“ Benarkah engkau jodoh yang diberikan Allah kepadaku ? “
Bertanya Mentari pada selembar kertas yang masih terlipat rapi di
hadapannya. Pagi tadi Ummi Farah memberikan kertas itu padanya. Hampir empat
tahun setelah Mentari ditanya Ummi Farah tentang kesiapannya menggenapkan
separuh dien. Kini selembar biodata yang dinanti-nanti, benar-benar berada di
hadapannya. Matanya menerawang dalam diam. Menemani lintasan kenangan yang
berkecamuk dalam pikirannya …..ia belum berani membuka kertas itu …
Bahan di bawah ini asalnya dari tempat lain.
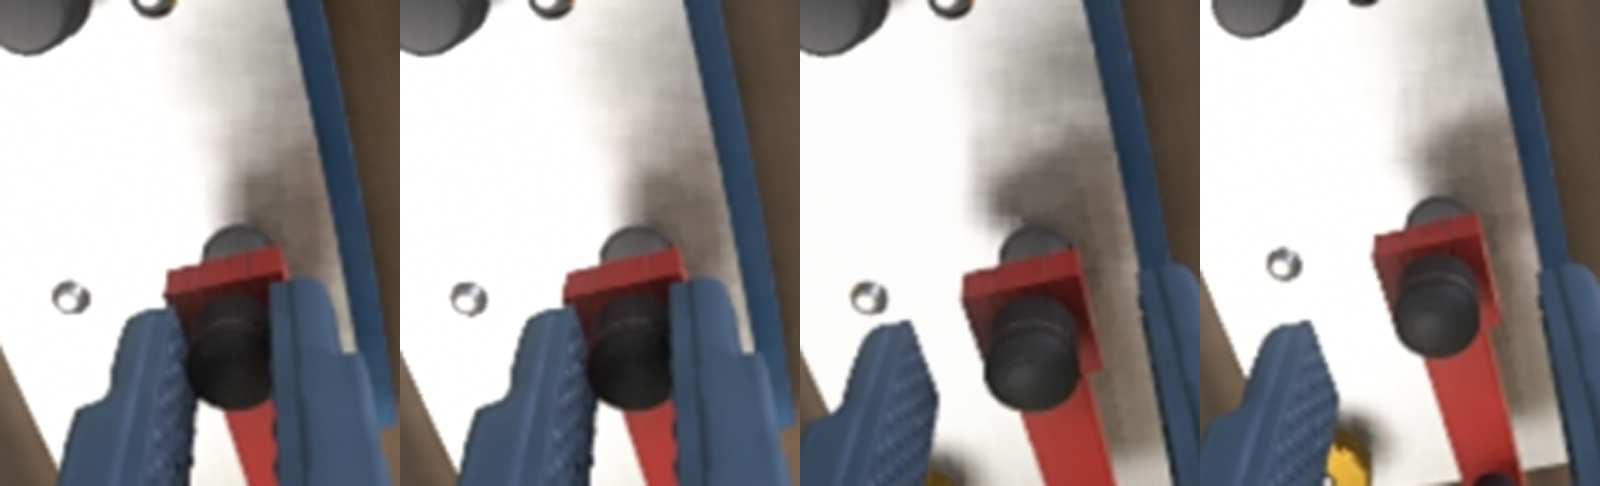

Alun-alun kota Solo, menjelang Dhuhur..empat tahun yang lampau.
Beberapa saat yang lalu, serombongan besar wanita muda berjilbab berdemo
mengusung tema besar anti pornografi. Mentari bersama dua sahabatnya,
Wida dan Nana, berjalan menuju halte di jalan Slamet Riyadi.
" Tari, Wida.. ana duluan ya… tuh kak Fauzi udah nunggu di
depan telpon umum ". Nana pamit sambil menunjuk ke arah seorang
pemuda tegap berbaju rapi ala kantoran.
" Aduh… pengantin baru, nggak sabar nih cepet sampai
rumah…", goda Wida sambil melempar senyum simpulya.
"Iya, udah lupa ya sama asrama "Pondok Putri" tempat
kita tumbuh dan berkembang " Tari menimpali.
" Maaf deh saudari-saudariku, makanya pada cepet punya
suami..biar nggak ditagih ibu kos lagi tiap bulan…". "
Wuuuu…lagaknya !! "
Nana tersenyum penuh kemenangan. Sebentar kemudian ia telah meninggalkan
Mentari dan Wida. Panas kota solo di pertengahan tahun memang cukup merepotkan,
meski tidak sepanas kota jakarta. Orang-orang malas untuk terus-terusan berdiri
mematung dipinggiran jalan. Setiap bus kota yang datang disambut dengan
kejar-kejaran dan desak-desakan antar penumpang. Tentu saja Mentari dan Wida
selalu ketinggalan. Mereka tak bisa sembarangan melompat dan bergantungan.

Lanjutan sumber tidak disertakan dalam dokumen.